Africa too Slow on Biosafety Legislation
September 21, 2007 |
Only four sub-Saharan African countries, South Africa, Zimbabwe, Sudan and Burkina Faso, have fully functional biosafety legal frameworks despite the fact that other parts of the world have been growing biotech crops for over ten years. Fifteen other Sub-Saharan countries, including Kenya, Malawi and Tanzania, have interim biosafety frameworks. Francis Nang’ayo, biosafety expert at the African Agricultural Technology Foundation (AATF), speaking during the tenth session of the Open Forum for Agricultural Biotechnology (OFAB 10) held recently in Nairobi, wondered why African states were so reluctant to enact biosafety laws, yet had signed and ratified the Cartagena Protocol on Biosafety, which mandates them to enact national biosafety legislations.
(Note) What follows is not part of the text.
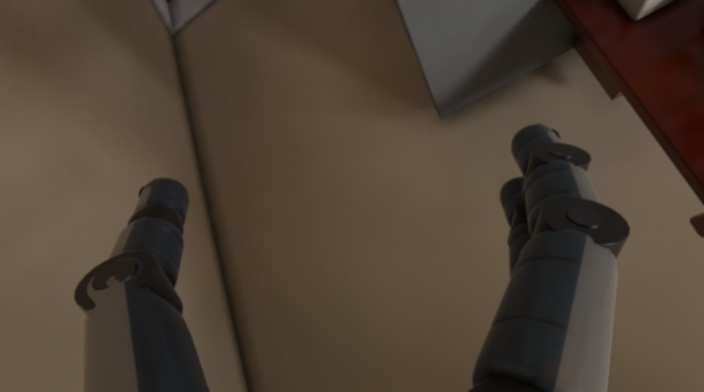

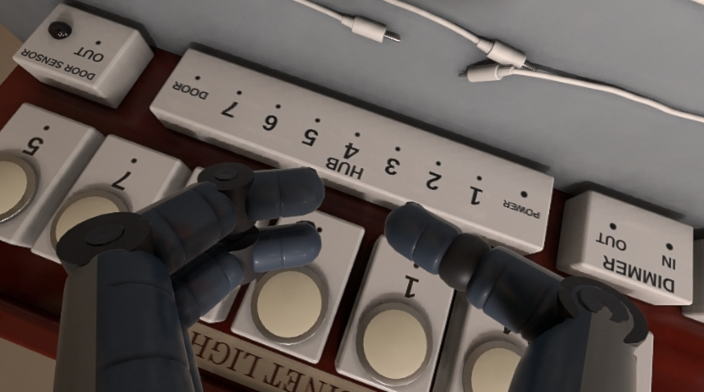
‘There is encouraging progress towards enactment of biosafety laws in Africa’, he noted. Even so, participants at the OFAB 10 were concerned that most states were held hostage by anti-biotech lobby groups who could easily influence them to enact stringent laws that would impede rather than facilitate biotechnology research, development and deployment” OFAB is a monthly networking and biotechnology discussion forum for scientists, regulators, policy makers, media, politicians and the public.